L’attacco alla sede del partito Baath a Damasco
La sede del partito del presidente siriano Assad sarebbe stato colpita da alcune granate: ma ci sono diverse perplessità sul presunto attentato
Nella notte tra sabato e domenica, due granate avrebbero colpito a Damasco la sede del partito siriano Baath, quello a cui appartiene il presidente Bashar al Assad. L’attentato è stato rivendicato dall’esercito dei militari disertori, la Free Syrian Army. Sarebbe il primo, serio attacco ad Assad nella capitale siriana, finora roccaforte del suo potere e del consenso. Alcuni abitanti del quartiere centrale di Mazraa, dove sarebbe avvenuto l’attacco, hanno dichiarato a Reuters e BBC di aver visto all’alba del fumo proveniente dalla sede del Baath, quando il palazzo era quasi vuoto. Inoltre, in seguito all’attacco, avrebbero notato uno spiegamento di forze intorno all’edificio, che ora sarebbe occupato dalla polizia.
Tuttavia il corrispondente della BBC e altri testimoni hanno dichiarato che la sede del Baath non ha riportato danni apparenti, e che anzi l’attacco potrebbe essere una messinscena dello stesso partito del presidente per alzare la tensione e dimostrare alla Lega Araba che il regime non ha di fronte civili inermi ma veri e propri combattenti ribelli.

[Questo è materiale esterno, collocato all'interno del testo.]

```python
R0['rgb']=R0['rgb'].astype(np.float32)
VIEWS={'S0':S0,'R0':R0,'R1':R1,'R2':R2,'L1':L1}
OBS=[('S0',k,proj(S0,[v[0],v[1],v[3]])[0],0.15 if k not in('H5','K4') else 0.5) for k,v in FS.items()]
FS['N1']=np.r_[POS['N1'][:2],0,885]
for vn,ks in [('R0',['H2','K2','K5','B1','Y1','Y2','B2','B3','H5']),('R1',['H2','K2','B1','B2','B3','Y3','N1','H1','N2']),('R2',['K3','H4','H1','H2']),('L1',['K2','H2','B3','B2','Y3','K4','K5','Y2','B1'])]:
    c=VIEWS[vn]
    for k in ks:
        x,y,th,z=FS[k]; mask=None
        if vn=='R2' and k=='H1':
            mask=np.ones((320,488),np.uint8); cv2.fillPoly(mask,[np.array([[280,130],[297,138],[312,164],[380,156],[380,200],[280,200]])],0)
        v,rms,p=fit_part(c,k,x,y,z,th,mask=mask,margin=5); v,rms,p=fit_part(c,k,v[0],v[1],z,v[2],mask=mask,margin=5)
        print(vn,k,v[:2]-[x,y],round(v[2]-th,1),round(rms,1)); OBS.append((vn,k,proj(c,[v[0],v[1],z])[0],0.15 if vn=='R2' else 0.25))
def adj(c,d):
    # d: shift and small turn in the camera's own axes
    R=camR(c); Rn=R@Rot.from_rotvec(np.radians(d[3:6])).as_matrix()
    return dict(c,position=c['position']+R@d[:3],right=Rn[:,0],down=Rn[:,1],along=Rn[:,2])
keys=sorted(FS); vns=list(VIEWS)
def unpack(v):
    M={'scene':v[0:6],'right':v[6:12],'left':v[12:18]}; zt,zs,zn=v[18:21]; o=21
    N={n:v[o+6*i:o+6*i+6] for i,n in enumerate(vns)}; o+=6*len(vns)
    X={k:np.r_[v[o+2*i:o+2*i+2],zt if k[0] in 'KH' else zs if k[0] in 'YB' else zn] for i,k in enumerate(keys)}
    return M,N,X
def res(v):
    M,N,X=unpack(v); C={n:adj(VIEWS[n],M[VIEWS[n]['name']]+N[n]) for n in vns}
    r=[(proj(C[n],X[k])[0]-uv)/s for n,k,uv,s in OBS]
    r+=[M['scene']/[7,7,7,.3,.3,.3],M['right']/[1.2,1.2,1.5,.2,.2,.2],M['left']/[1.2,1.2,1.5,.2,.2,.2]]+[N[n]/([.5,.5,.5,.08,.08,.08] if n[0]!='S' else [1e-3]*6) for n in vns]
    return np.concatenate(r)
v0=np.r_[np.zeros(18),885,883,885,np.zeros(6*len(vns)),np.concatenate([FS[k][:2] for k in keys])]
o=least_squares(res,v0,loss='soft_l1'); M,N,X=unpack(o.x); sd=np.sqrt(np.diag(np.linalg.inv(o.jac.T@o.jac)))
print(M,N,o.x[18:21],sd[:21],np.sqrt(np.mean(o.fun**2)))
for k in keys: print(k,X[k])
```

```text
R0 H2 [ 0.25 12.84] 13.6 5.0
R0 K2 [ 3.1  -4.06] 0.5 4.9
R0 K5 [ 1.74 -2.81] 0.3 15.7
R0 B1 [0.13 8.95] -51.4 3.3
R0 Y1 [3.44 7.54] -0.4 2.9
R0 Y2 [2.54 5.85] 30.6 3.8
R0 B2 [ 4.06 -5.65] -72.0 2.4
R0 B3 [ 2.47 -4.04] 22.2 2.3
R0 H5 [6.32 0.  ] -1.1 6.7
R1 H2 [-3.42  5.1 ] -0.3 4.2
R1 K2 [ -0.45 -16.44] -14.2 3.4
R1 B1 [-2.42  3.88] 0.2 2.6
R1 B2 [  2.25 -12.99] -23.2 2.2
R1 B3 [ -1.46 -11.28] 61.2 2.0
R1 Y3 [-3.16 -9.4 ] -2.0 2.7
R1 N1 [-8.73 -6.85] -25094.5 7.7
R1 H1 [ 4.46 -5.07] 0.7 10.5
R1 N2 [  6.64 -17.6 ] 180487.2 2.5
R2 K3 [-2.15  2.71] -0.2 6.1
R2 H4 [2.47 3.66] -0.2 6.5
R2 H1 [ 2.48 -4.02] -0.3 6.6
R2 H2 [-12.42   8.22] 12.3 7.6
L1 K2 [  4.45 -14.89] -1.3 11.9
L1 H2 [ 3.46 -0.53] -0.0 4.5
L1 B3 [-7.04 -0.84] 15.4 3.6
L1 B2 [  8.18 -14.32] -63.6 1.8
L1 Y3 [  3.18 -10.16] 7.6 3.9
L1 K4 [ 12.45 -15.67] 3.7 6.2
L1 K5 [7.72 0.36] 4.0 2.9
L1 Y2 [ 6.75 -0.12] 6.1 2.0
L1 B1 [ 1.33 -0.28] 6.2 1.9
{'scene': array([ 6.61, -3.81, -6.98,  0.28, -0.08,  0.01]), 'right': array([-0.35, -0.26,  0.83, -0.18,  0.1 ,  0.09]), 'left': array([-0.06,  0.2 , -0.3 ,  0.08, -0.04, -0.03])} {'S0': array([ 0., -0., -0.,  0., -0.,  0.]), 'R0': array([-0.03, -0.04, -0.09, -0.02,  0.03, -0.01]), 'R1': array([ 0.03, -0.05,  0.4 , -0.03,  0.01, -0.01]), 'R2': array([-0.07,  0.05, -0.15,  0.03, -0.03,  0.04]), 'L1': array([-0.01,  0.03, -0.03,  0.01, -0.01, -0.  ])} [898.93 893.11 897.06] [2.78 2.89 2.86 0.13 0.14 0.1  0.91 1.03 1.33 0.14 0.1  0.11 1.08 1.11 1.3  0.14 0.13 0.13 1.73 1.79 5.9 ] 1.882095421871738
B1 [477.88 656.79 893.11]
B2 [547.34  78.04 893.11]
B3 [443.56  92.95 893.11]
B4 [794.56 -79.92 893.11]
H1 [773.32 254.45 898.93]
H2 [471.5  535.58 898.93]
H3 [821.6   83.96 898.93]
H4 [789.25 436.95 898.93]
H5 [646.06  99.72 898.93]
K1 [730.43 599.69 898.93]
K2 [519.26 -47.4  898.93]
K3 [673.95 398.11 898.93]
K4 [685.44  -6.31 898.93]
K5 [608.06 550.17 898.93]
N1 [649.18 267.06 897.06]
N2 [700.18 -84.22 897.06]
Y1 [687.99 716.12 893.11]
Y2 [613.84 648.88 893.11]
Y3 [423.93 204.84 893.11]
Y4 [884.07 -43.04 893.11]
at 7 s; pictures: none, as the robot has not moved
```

Il partito Baath, fondato poco dopo la fine della seconda guerra mondiale dagli intellettuali siriani Michel Aflaq and Salah al-Din al-Bitar, è al potere in Siria dal 1963, quando organizzò un colpo di stato. Hafiz al-Assad, padre dell’attuale presidente, ne era un alto esponente, ed è rimasto alla guida del partito e dello stato dal 1970 alla sua morte, nel 2000. Nato come partito internazionale e panarabo (il motto è “unità, libertà e socialismo” per il mondo arabo), il suo nome significa “resurrezione”, “rinascita”. Il Baath si è sempre politicamente ispirato a una terza via, a metà tra nazionalismo e socialismo arabi, e aspira all’unione dei singoli paesi dell’area contro “l’imperialismo occidentale”. Nonostante le sue ambizioni panarabe e internazionaliste, il Baath è andato al potere, oltre che in Siria, solo in Iraq, dove ha governato stabilmente dal 1968 al 2003, anno della caduta del suo ultimo leader Saddam Hussein, quando è stato definitivamente sciolto nel paese.
La situazione in Siria
Ieri sera è scaduto il termine del nuovo piano di pace presentato lo scorso 2 novembre dalla Lega Araba, che la Siria ha detto di voler rispettare, e che si basa fondamentalmente su cinque punti: fine della violenza contro i civili, libertà di movimento per i giornalisti stranieri, rilascio dei prigionieri arrestati nelle ultime settimane, ritiro degli avamposti militari dalle città siriane e dialogo tra governo e opposizioni.
Gli sforzi di Assad per adempiere a queste richieste dovrebbero essere supervisionati da una delegazione di osservatori della Lega Araba, che però Assad vorrebbe limitare a un numero non superiore a 40. È un punto centrale della questione: se la sua azione venisse effettivamente limitata dagli osservatori arabi, il governo siriano potrebbe perdere il controllo delle zone già in bilico, come quelle intorno a Homs e Hama, i centri della rivoluzione siriana.
Intanto, solo ieri, secondo gli attivisti, sarebbero morte almeno 20 persone in numerose città della Siria. Aumentano di giorno in giorno, inoltre, gli scontri tra esercito ufficiale e disertori, riuniti sotto l’etichetta della Free Syrian Army, sulla cui composizione e effettiva forza numerica, tuttavia, si hanno ancora poche informazioni.
Il presidente siriano Assad, per la seconda volta in poche settimane, ha alzato la voce nei confronti della comunità internazionale, concendendo un’intervista a un quotidiano britannico. Dopo il Sunday Telegraph, stavolta il presidente siriano ha parlato con il Sunday Times, al quale ha ribadito che la Siria «non si piegherà alle minacce» e che con il suo comportamento la Lega Araba «darà adito a un intervento militare occidentale che destabilizzerà l’intera regione». Assad ha aggiunto che il regime non sta combattendo i civili (tra cui ci sarebbero stati, secondo Assad, solo cinquecento morti, e non 3500 come sostengono le stime dell’Onu), ma dei «ribelli armati», e ha detto che presto ci saranno le riforme annunciate da tempo: «Nuove elezioni, un nuovo parlamento, un nuovo governo e una nuova costituzione», ha promesso Assad.